Friday, January 28, 2011

Borderline Personality Disorder, Crime, and Responsibility

On the topic of mental disorders and responsibility—of late, I’ve been hearing several therapists repeat a couple things that bother me:

1) Borderline Personality Disorder is just as serious as Schizophrenia and sufferers of BPD should be given just as much clinical attention and services.

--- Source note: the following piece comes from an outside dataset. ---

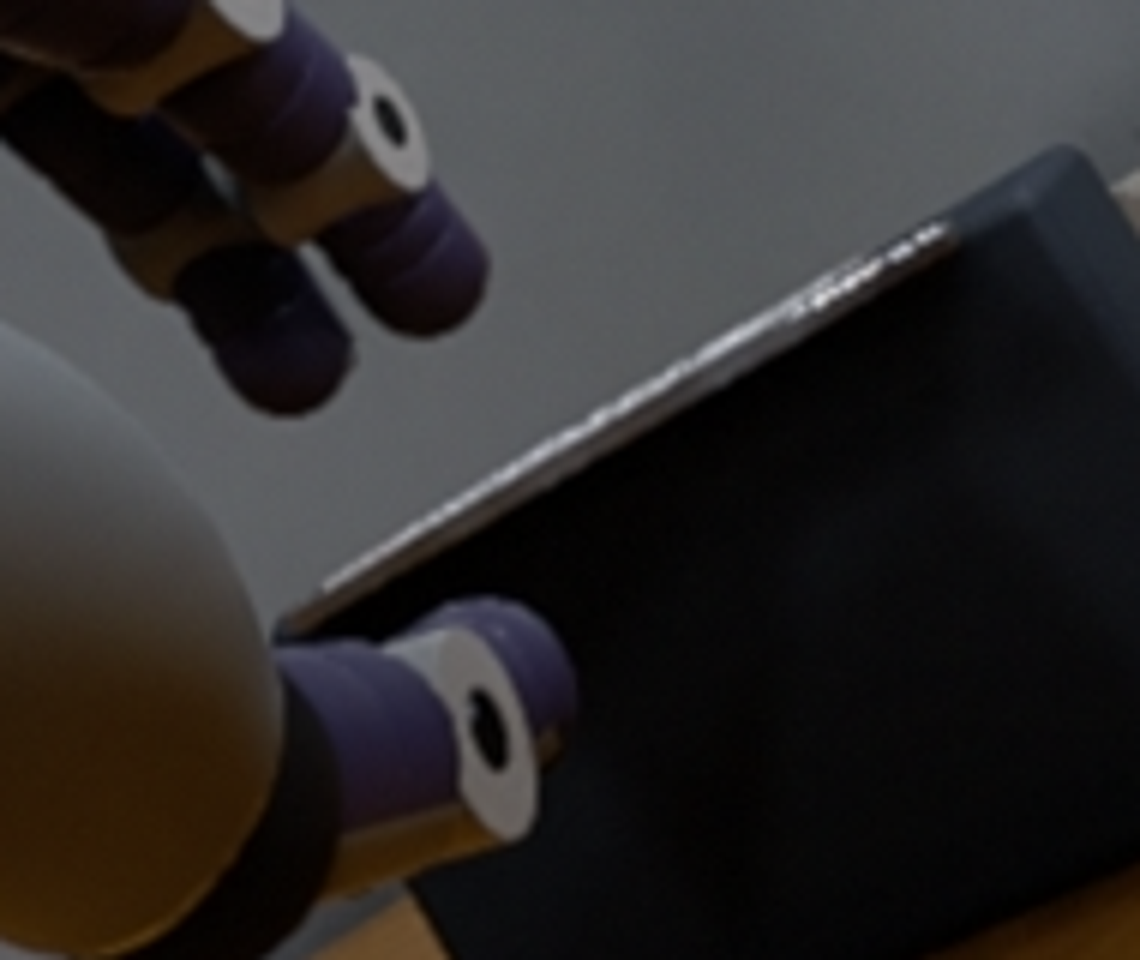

I have to say, no, BPD is not the same as schizophrenia and should not in fact be treated the in the same manner.  Should medical professionals be told they need to treat sunburn the same way they treat cancer?  I think not.  Furthermore, I don’t know why we treat so many people whose primary presenting problem is BPD in the public mental health system intended for people with severe disabilities.  The bulk of the empirical research seems to show that BPD is best treated in the community with an established and effective therapy such as Dialectical Behavioral Therapy or similar.  Placing people with BPD in residential facilities for the severely disabled will only be detrimental for both the client and everyone else who lives or works at the facility.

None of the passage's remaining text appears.